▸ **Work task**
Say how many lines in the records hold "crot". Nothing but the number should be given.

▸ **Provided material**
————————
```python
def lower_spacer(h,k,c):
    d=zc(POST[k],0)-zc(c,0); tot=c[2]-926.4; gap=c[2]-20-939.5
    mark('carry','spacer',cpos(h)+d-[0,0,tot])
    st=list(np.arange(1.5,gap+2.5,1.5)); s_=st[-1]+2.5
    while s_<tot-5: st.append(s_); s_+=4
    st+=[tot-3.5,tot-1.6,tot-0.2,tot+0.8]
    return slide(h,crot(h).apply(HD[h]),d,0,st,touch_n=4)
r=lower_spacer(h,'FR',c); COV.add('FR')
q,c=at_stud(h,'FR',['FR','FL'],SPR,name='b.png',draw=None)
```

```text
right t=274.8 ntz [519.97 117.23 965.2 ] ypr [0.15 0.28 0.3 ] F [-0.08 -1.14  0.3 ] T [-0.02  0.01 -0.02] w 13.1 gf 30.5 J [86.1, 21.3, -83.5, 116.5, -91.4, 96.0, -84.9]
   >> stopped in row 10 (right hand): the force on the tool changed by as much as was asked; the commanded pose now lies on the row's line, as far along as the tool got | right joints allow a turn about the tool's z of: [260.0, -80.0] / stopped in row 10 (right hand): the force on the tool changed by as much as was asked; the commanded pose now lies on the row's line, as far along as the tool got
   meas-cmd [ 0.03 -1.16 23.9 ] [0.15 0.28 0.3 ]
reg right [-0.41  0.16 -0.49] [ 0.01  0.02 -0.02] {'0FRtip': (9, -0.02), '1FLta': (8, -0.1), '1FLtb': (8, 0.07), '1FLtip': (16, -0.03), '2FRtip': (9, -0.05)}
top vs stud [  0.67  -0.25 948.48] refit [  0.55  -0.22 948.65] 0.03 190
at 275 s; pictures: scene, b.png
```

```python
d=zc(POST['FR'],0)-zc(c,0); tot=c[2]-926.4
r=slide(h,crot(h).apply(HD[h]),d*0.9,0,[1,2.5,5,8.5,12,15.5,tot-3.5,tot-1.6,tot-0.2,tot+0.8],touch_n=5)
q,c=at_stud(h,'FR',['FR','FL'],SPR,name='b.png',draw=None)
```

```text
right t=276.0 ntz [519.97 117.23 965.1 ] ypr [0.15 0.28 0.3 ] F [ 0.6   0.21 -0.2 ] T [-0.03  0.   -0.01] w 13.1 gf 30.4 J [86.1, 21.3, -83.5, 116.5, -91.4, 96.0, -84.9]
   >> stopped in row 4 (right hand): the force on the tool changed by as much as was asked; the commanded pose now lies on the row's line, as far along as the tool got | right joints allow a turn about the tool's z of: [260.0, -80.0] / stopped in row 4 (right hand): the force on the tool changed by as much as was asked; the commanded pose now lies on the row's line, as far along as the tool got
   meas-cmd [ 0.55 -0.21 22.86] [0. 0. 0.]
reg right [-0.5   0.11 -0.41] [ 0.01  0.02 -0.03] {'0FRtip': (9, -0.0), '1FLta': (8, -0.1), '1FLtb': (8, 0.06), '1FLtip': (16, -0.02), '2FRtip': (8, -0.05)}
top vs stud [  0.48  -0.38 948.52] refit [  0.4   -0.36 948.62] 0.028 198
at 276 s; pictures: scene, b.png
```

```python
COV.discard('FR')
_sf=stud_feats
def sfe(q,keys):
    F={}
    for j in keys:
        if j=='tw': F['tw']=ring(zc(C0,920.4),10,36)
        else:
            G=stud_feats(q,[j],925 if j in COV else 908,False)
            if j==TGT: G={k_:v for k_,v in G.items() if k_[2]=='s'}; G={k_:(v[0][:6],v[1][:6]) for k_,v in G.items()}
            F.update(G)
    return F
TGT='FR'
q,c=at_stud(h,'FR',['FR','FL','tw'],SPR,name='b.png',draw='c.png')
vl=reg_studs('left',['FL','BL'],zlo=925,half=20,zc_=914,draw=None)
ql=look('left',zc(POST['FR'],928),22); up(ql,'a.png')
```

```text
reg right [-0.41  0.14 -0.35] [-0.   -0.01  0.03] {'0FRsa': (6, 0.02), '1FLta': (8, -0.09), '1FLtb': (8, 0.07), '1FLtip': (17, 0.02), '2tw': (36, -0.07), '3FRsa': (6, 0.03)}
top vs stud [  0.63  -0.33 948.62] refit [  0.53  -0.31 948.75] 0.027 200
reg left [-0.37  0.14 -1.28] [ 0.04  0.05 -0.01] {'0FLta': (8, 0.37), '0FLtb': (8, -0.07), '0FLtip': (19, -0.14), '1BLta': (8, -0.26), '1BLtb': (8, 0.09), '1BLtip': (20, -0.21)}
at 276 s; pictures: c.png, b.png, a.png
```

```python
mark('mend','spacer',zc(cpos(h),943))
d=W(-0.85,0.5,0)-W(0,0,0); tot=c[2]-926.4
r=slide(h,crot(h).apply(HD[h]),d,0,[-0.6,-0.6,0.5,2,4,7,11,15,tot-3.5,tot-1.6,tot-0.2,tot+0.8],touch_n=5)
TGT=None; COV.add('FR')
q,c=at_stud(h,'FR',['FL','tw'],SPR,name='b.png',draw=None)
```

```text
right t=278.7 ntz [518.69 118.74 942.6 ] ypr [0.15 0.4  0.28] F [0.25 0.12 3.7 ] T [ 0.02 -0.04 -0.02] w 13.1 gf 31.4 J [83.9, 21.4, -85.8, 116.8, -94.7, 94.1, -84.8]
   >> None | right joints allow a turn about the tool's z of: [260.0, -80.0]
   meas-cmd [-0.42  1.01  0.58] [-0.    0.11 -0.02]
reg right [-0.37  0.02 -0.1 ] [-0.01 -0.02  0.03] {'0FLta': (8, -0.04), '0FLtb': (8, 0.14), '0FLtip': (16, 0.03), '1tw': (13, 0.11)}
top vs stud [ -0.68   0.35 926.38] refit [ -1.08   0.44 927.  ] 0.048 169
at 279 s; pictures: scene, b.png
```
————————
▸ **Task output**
3